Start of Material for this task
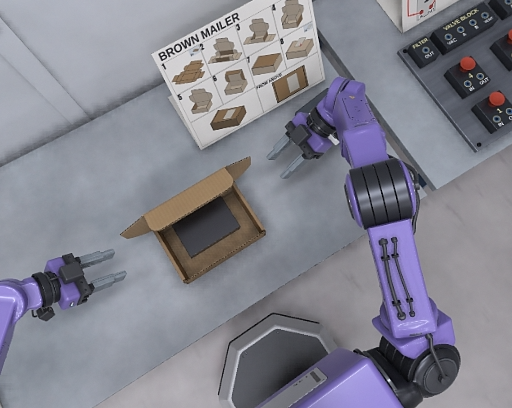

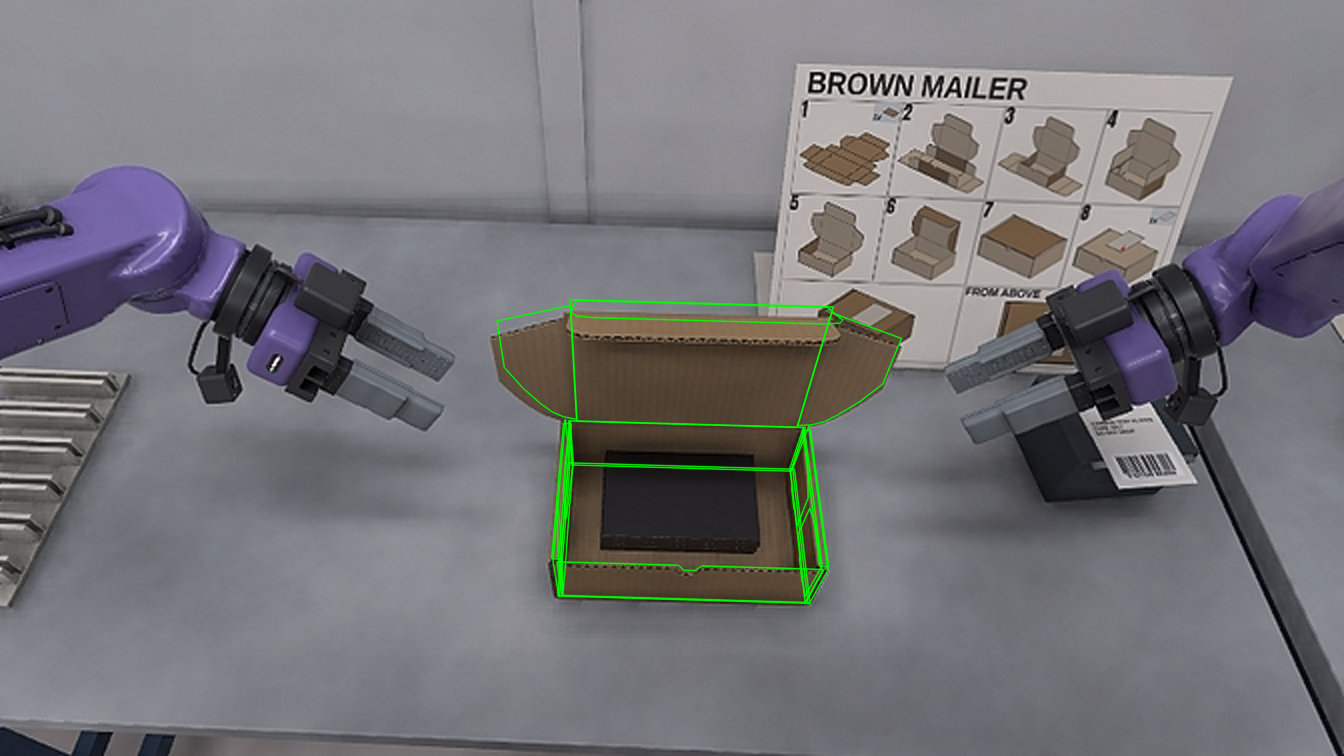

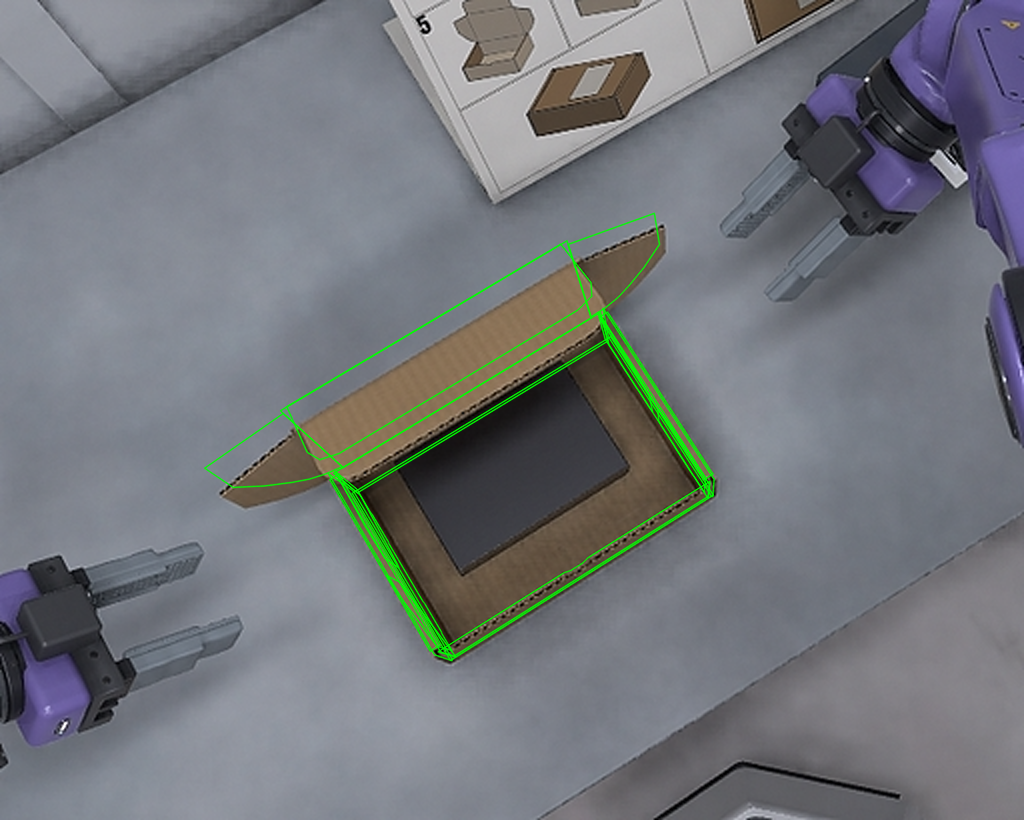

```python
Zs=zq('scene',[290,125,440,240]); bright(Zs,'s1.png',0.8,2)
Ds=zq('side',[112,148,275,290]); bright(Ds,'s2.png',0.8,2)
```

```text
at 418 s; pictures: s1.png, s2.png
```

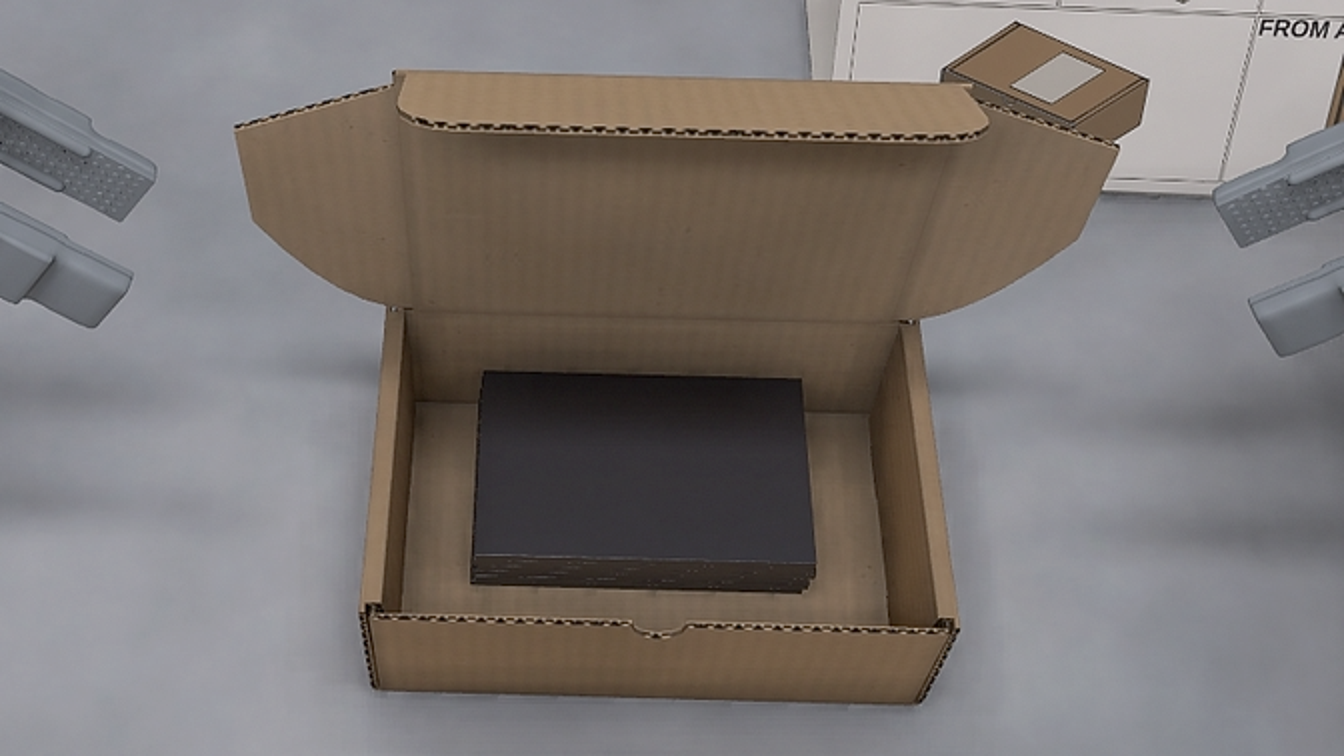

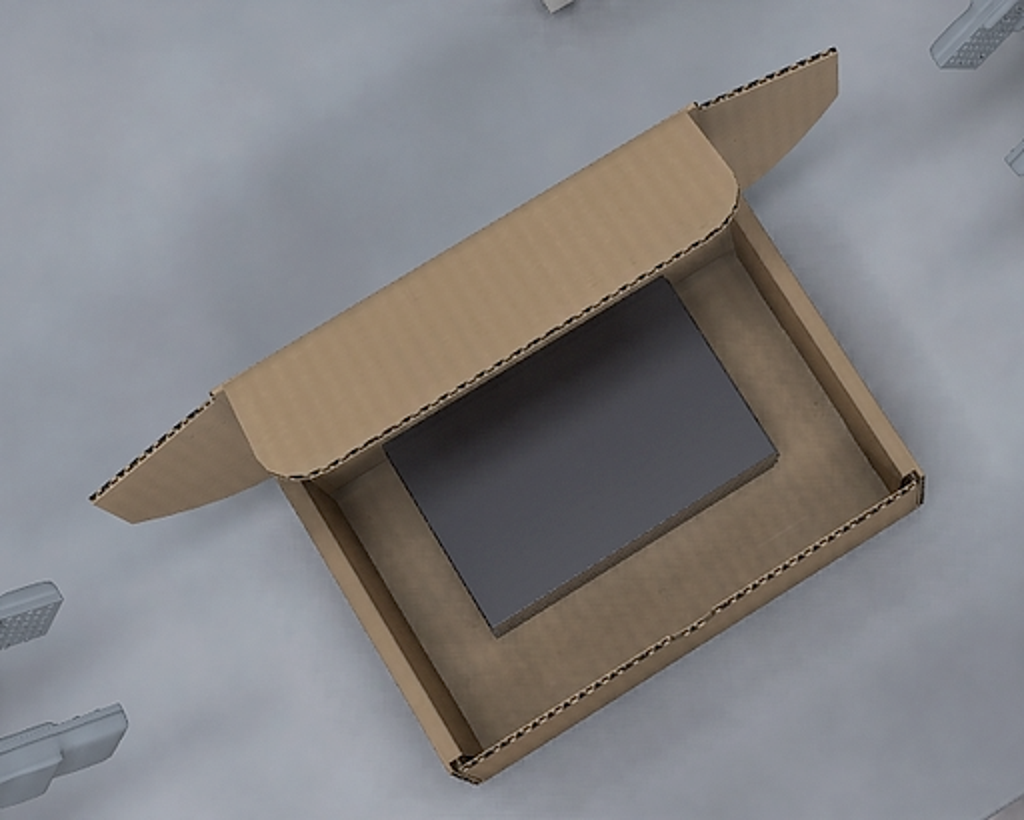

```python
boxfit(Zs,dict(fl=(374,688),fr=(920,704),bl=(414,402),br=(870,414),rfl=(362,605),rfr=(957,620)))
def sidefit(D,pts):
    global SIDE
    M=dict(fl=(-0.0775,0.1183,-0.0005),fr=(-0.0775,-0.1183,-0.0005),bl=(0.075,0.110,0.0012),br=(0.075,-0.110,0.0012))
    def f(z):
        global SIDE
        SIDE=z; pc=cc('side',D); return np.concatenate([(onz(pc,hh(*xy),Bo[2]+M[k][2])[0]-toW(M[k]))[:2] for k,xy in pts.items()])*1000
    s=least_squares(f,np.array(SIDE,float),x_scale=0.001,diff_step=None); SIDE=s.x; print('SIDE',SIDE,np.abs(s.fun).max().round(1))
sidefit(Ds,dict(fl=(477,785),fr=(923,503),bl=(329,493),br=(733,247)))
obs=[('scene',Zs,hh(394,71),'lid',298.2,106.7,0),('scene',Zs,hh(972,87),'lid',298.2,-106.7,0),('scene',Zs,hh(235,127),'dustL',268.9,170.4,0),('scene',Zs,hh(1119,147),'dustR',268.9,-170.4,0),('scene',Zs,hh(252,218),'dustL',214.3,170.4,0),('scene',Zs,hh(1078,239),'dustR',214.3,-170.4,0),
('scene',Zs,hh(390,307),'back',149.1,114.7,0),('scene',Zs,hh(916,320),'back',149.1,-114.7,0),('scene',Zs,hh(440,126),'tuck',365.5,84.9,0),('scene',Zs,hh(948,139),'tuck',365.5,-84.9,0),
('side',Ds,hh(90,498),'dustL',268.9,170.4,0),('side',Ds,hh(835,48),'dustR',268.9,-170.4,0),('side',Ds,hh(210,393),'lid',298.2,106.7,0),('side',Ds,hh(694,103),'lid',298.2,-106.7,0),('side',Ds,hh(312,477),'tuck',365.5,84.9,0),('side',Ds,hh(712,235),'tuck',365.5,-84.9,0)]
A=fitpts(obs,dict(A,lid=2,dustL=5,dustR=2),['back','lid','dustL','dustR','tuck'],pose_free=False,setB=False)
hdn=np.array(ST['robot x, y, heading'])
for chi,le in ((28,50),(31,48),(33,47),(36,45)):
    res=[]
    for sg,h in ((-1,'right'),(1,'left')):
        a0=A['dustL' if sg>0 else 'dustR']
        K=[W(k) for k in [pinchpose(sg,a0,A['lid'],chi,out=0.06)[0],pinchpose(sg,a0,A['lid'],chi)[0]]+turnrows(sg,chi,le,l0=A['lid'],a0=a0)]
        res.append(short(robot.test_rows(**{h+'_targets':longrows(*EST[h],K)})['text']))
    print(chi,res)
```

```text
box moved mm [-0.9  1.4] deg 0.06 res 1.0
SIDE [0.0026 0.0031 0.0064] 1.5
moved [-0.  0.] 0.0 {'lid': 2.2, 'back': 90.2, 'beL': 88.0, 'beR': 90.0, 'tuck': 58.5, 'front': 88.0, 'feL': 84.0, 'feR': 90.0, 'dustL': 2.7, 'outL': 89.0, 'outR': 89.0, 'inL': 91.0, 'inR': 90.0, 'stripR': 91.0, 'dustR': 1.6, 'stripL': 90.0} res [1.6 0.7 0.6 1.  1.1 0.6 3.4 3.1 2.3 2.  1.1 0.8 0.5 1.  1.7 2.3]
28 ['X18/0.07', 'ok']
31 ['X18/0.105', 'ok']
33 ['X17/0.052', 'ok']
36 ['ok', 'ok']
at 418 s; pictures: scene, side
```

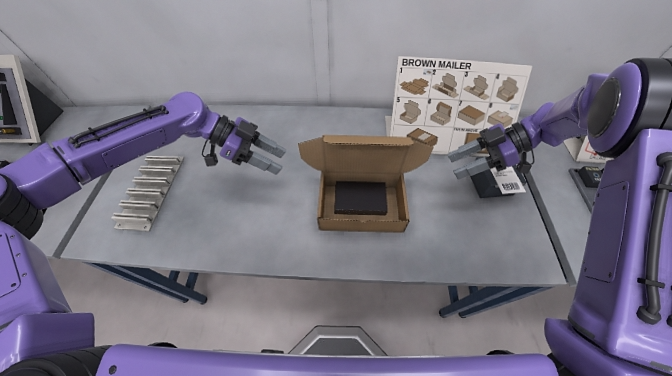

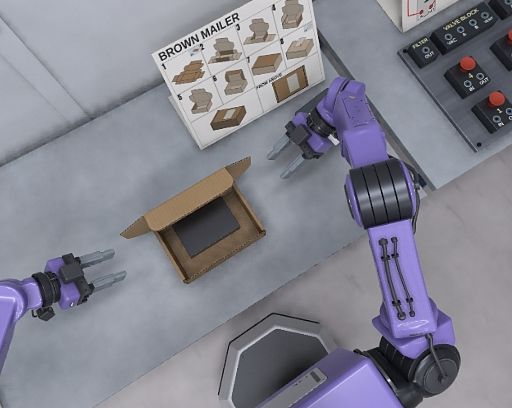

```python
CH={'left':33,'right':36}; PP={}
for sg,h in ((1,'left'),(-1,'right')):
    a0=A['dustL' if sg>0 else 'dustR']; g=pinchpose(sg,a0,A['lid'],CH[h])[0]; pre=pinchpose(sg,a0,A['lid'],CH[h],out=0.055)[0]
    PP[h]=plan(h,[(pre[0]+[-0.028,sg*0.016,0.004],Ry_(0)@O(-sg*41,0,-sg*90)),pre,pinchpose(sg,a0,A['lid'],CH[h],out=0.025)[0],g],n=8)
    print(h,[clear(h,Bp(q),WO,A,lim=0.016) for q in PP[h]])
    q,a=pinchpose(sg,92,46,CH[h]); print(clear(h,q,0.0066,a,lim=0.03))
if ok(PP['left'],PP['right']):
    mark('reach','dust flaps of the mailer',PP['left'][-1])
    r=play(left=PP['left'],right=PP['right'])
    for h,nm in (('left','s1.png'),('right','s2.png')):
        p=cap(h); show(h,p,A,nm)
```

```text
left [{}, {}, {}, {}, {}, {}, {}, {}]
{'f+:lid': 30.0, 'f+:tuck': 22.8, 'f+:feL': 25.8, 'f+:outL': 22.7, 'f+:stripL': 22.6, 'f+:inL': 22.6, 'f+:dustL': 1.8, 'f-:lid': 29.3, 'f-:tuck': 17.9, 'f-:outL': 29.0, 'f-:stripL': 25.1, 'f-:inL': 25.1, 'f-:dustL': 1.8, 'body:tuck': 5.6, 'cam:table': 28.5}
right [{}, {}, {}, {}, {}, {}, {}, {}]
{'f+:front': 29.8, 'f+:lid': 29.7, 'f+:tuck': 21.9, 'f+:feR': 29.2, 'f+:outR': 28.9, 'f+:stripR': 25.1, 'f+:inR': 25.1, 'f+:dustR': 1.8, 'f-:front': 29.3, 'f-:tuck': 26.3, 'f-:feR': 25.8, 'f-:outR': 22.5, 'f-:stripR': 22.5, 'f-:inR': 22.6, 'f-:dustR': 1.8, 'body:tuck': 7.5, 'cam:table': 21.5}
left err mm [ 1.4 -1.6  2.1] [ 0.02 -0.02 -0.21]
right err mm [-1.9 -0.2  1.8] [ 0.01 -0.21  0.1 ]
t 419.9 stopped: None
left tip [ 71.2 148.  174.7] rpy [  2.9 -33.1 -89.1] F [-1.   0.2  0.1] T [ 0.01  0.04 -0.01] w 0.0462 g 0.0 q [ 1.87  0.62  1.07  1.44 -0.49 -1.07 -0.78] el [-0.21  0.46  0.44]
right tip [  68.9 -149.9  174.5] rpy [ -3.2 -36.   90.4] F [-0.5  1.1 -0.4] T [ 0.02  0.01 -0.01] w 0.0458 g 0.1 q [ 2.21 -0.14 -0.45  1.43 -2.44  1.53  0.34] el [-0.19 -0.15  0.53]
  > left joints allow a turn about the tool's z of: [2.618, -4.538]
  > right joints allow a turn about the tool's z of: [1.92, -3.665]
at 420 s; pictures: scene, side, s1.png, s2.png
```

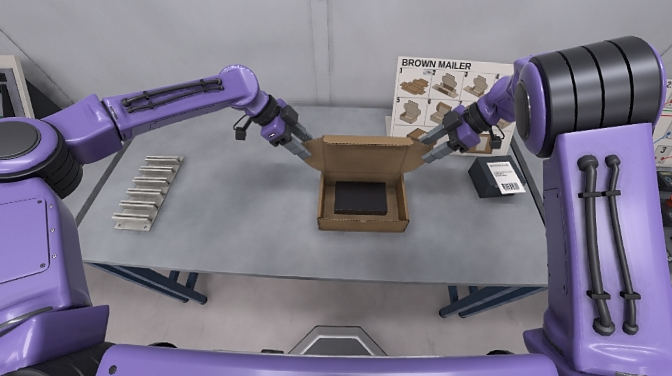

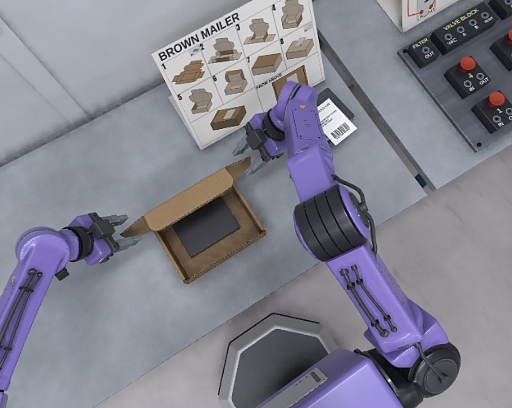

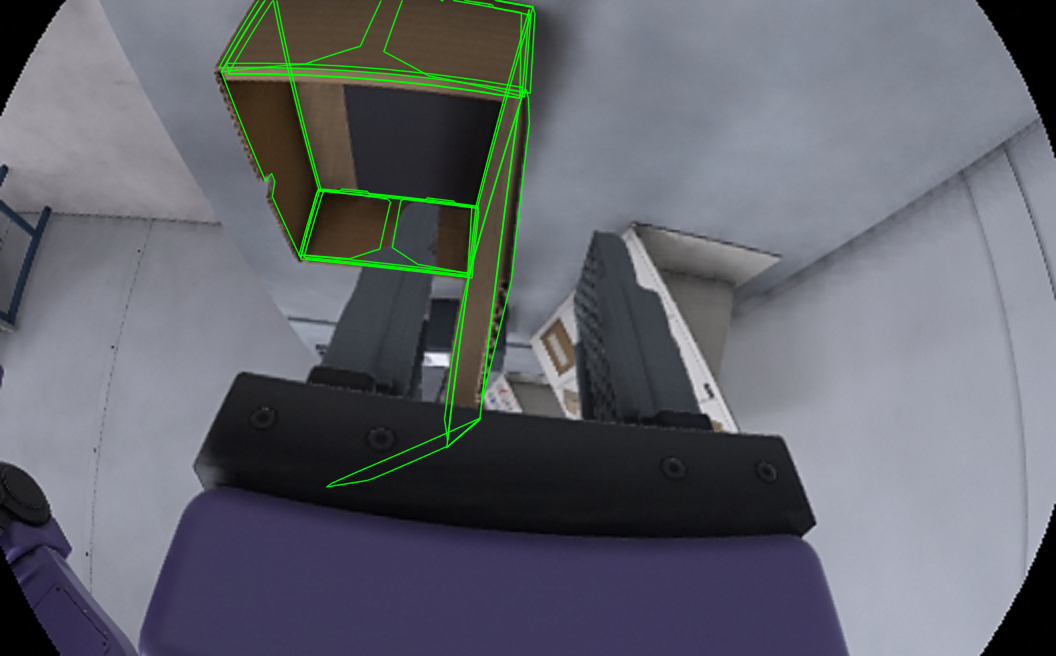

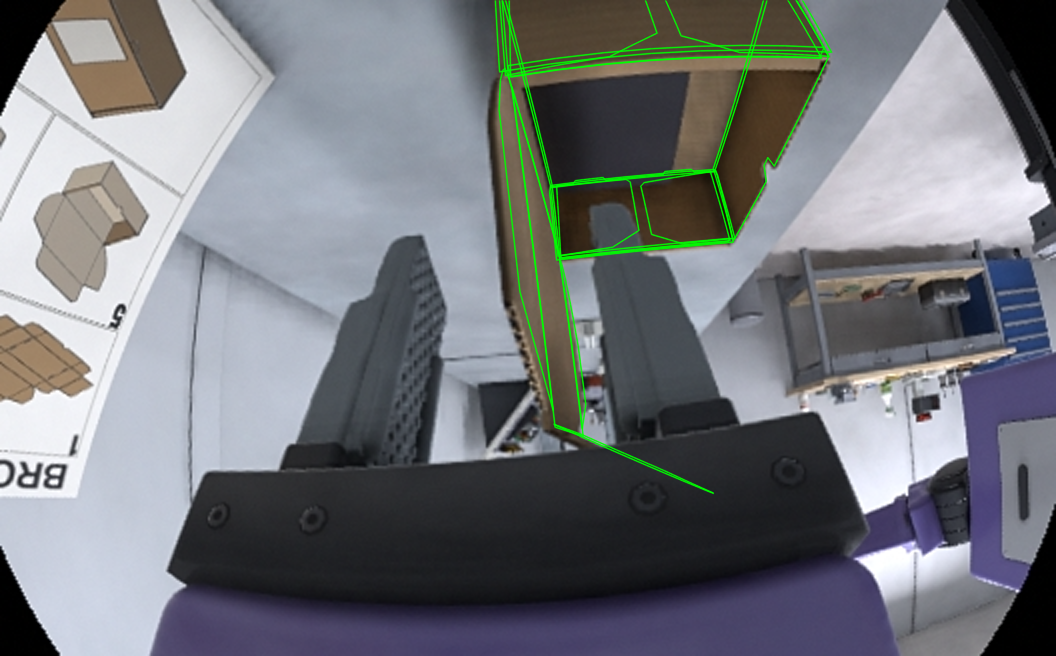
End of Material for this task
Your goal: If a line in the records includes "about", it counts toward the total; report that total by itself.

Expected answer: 2